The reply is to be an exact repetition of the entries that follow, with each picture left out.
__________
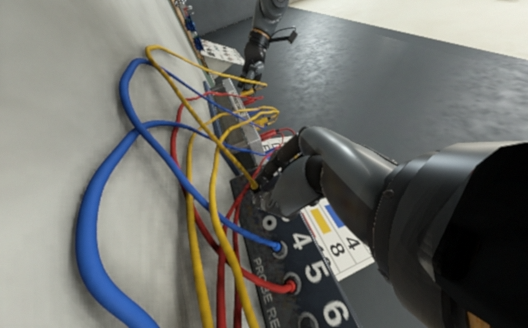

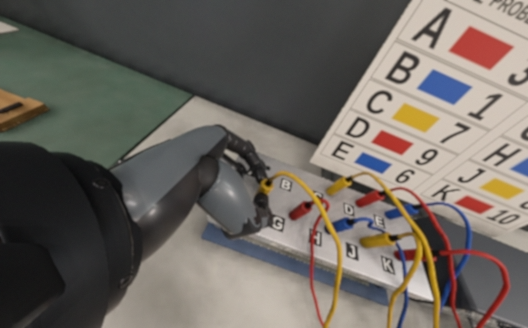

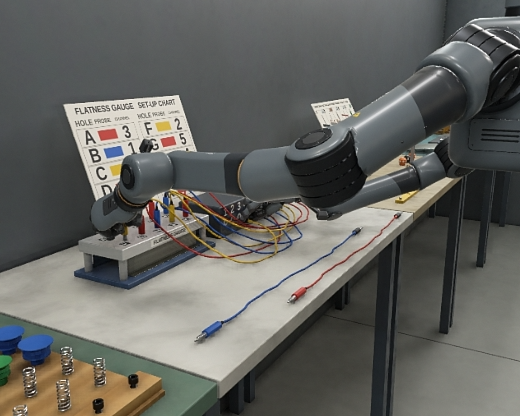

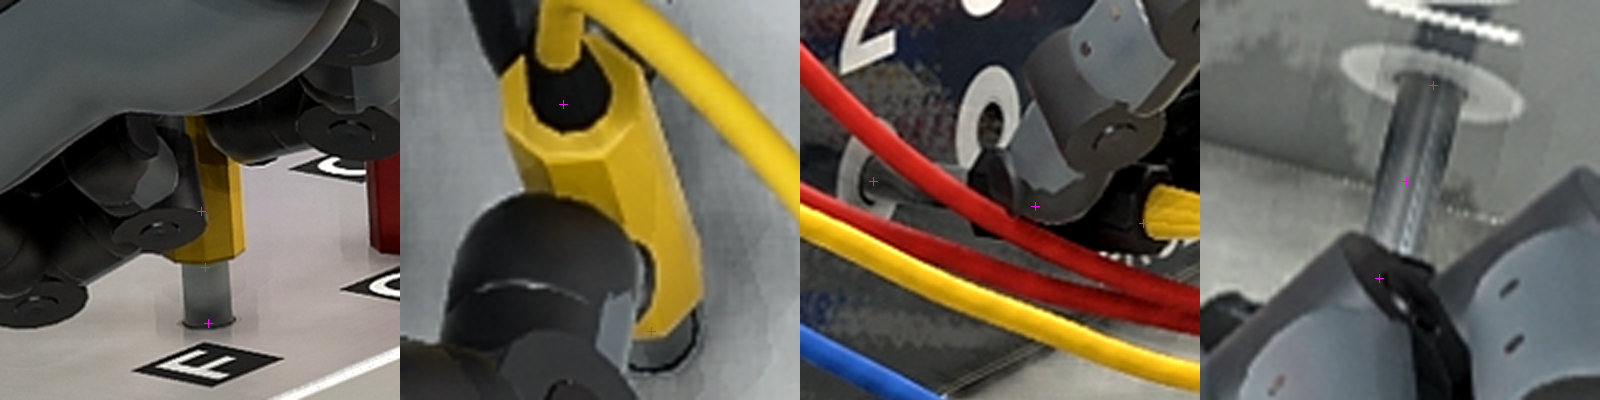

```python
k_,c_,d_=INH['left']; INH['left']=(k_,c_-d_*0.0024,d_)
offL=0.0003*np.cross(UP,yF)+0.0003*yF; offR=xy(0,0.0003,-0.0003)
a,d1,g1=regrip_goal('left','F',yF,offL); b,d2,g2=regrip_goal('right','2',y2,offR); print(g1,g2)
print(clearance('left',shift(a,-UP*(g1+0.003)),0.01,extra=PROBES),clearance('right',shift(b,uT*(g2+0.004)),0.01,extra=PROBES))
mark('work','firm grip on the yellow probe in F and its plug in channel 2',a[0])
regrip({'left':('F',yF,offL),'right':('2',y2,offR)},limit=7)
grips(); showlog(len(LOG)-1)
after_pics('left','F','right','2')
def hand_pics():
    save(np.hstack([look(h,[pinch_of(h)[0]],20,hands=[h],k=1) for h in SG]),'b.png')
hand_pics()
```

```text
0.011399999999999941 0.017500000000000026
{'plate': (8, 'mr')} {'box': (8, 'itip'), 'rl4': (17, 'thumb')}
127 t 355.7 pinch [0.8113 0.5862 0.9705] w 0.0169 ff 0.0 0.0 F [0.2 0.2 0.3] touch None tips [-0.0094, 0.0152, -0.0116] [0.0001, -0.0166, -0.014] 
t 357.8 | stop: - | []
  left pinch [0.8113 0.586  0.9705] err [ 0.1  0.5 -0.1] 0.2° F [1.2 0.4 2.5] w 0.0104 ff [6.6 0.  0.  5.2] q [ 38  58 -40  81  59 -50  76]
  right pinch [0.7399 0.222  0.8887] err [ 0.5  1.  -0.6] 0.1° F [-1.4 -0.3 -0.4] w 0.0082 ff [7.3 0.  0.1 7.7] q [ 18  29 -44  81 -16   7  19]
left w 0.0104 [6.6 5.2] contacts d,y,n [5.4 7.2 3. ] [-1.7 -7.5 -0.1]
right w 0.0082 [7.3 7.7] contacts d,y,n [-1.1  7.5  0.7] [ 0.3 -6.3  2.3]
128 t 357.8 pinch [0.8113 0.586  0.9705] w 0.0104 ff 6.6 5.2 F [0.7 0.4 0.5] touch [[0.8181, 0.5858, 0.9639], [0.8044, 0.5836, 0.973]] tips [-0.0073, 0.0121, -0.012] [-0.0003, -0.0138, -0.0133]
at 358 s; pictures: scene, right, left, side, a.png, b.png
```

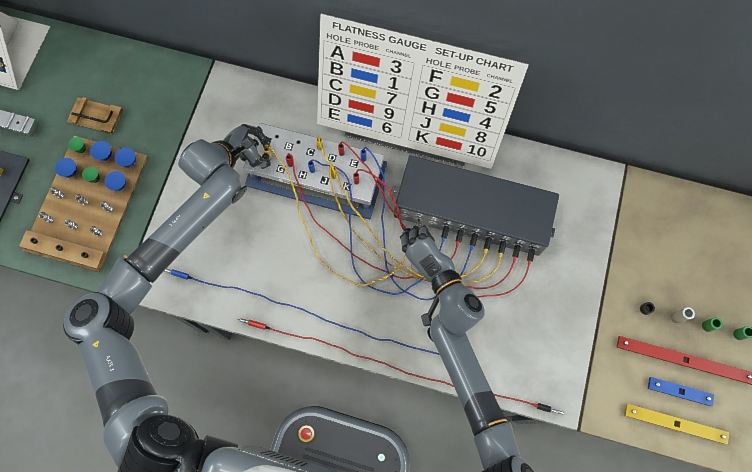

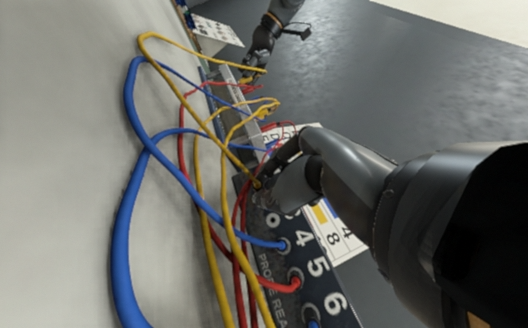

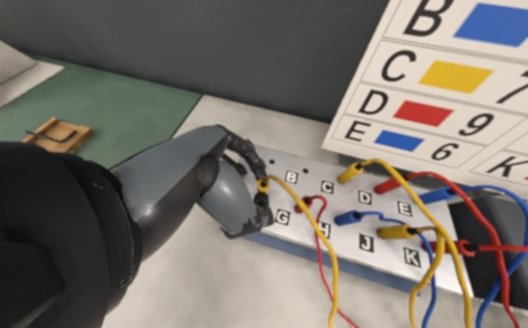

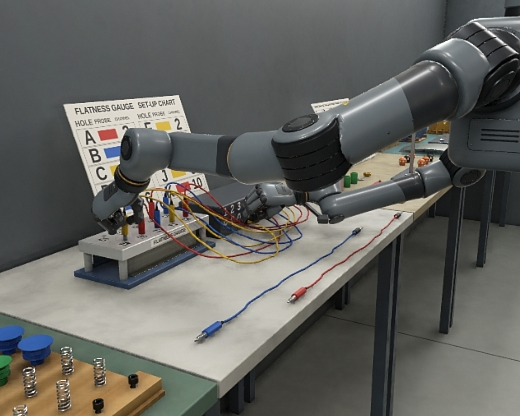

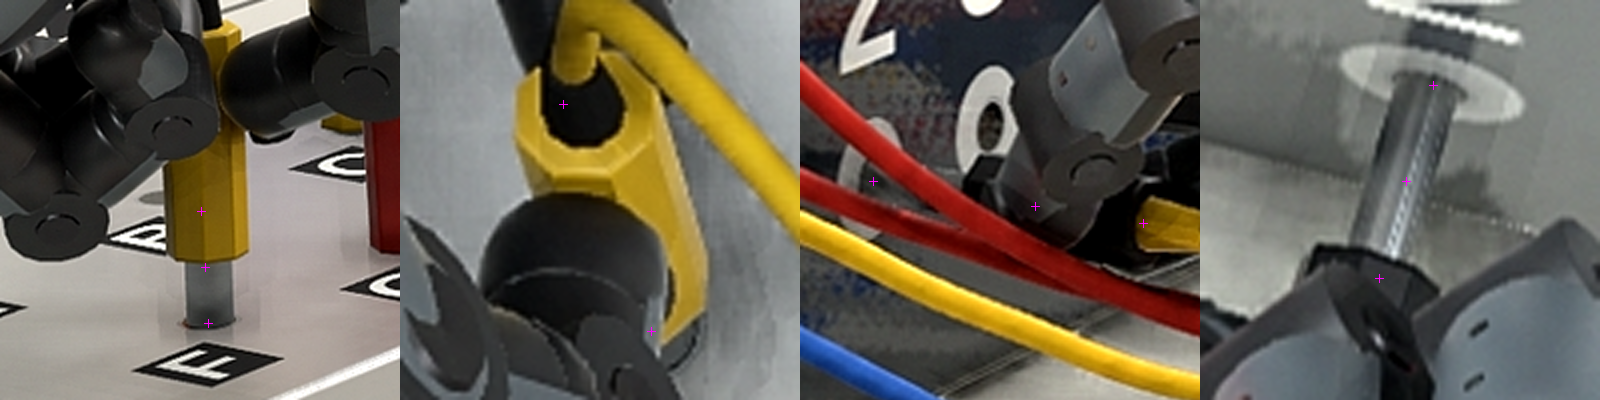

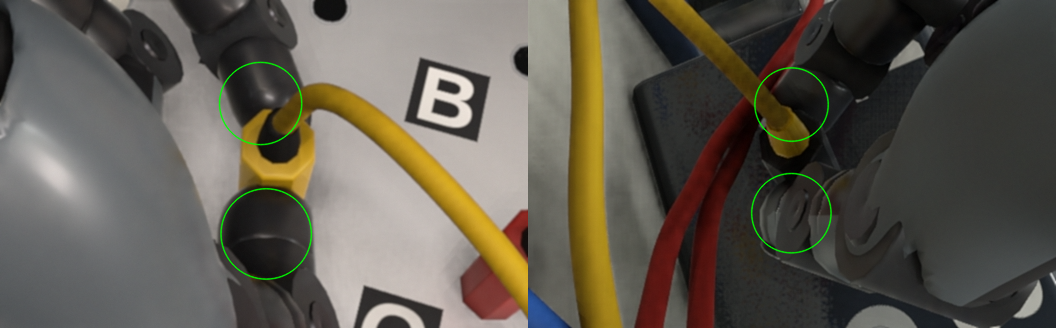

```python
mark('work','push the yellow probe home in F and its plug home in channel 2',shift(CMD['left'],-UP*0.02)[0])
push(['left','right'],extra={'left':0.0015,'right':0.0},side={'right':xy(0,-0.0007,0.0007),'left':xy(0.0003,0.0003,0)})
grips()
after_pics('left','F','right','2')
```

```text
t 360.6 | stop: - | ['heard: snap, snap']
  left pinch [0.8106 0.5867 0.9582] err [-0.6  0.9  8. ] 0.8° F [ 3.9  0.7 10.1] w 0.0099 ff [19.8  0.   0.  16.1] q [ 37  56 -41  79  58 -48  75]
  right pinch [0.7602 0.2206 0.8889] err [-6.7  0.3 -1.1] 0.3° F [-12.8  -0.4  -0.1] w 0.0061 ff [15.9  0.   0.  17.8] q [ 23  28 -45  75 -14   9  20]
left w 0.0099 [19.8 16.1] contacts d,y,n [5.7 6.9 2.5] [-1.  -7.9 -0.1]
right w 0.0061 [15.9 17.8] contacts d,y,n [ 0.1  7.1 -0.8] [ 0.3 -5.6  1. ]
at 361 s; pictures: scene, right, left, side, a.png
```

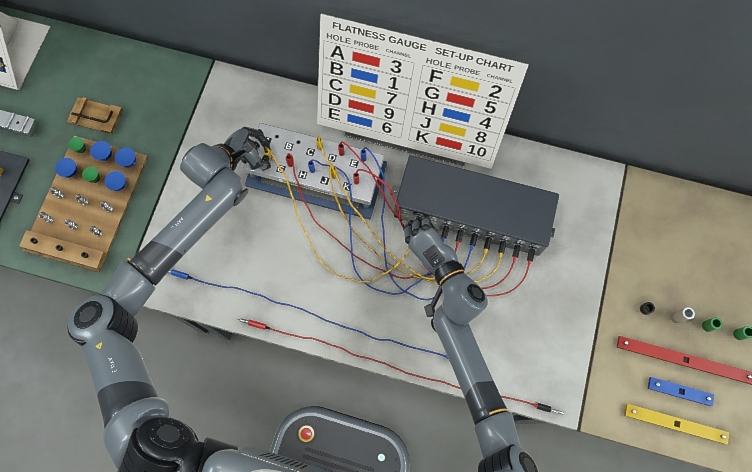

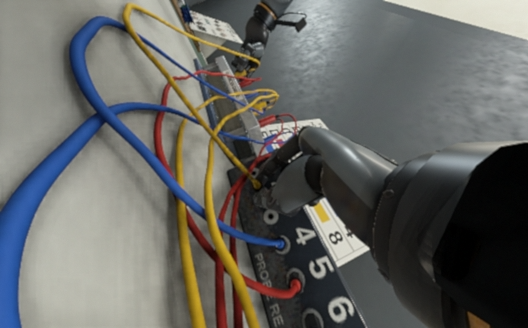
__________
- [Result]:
```python
k_,c_,d_=INH['left']; INH['left']=(k_,c_-d_*0.0024,d_)
offL=0.0003*np.cross(UP,yF)+0.0003*yF; offR=xy(0,0.0003,-0.0003)
a,d1,g1=regrip_goal('left','F',yF,offL); b,d2,g2=regrip_goal('right','2',y2,offR); print(g1,g2)
print(clearance('left',shift(a,-UP*(g1+0.003)),0.01,extra=PROBES),clearance('right',shift(b,uT*(g2+0.004)),0.01,extra=PROBES))
mark('work','firm grip on the yellow probe in F and its plug in channel 2',a[0])
regrip({'left':('F',yF,offL),'right':('2',y2,offR)},limit=7)
grips(); showlog(len(LOG)-1)
after_pics('left','F','right','2')
def hand_pics():
    save(np.hstack([look(h,[pinch_of(h)[0]],20,hands=[h],k=1) for h in SG]),'b.png')
hand_pics()
```

```text
0.011399999999999941 0.017500000000000026
{'plate': (8, 'mr')} {'box': (8, 'itip'), 'rl4': (17, 'thumb')}
127 t 355.7 pinch [0.8113 0.5862 0.9705] w 0.0169 ff 0.0 0.0 F [0.2 0.2 0.3] touch None tips [-0.0094, 0.0152, -0.0116] [0.0001, -0.0166, -0.014] 
t 357.8 | stop: - | []
  left pinch [0.8113 0.586  0.9705] err [ 0.1  0.5 -0.1] 0.2° F [1.2 0.4 2.5] w 0.0104 ff [6.6 0.  0.  5.2] q [ 38  58 -40  81  59 -50  76]
  right pinch [0.7399 0.222  0.8887] err [ 0.5  1.  -0.6] 0.1° F [-1.4 -0.3 -0.4] w 0.0082 ff [7.3 0.  0.1 7.7] q [ 18  29 -44  81 -16   7  19]
left w 0.0104 [6.6 5.2] contacts d,y,n [5.4 7.2 3. ] [-1.7 -7.5 -0.1]
right w 0.0082 [7.3 7.7] contacts d,y,n [-1.1  7.5  0.7] [ 0.3 -6.3  2.3]
128 t 357.8 pinch [0.8113 0.586  0.9705] w 0.0104 ff 6.6 5.2 F [0.7 0.4 0.5] touch [[0.8181, 0.5858, 0.9639], [0.8044, 0.5836, 0.973]] tips [-0.0073, 0.0121, -0.012] [-0.0003, -0.0138, -0.0133]
at 358 s; pictures: scene, right, left, side, a.png, b.png
```







```python
mark('work','push the yellow probe home in F and its plug home in channel 2',shift(CMD['left'],-UP*0.02)[0])
push(['left','right'],extra={'left':0.0015,'right':0.0},side={'right':xy(0,-0.0007,0.0007),'left':xy(0.0003,0.0003,0)})
grips()
after_pics('left','F','right','2')
```

```text
t 360.6 | stop: - | ['heard: snap, snap']
  left pinch [0.8106 0.5867 0.9582] err [-0.6  0.9  8. ] 0.8° F [ 3.9  0.7 10.1] w 0.0099 ff [19.8  0.   0.  16.1] q [ 37  56 -41  79  58 -48  75]
  right pinch [0.7602 0.2206 0.8889] err [-6.7  0.3 -1.1] 0.3° F [-12.8  -0.4  -0.1] w 0.0061 ff [15.9  0.   0.  17.8] q [ 23  28 -45  75 -14   9  20]
left w 0.0099 [19.8 16.1] contacts d,y,n [5.7 6.9 2.5] [-1.  -7.9 -0.1]
right w 0.0061 [15.9 17.8] contacts d,y,n [ 0.1  7.1 -0.8] [ 0.3 -5.6  1. ]
at 361 s; pictures: scene, right, left, side, a.png
```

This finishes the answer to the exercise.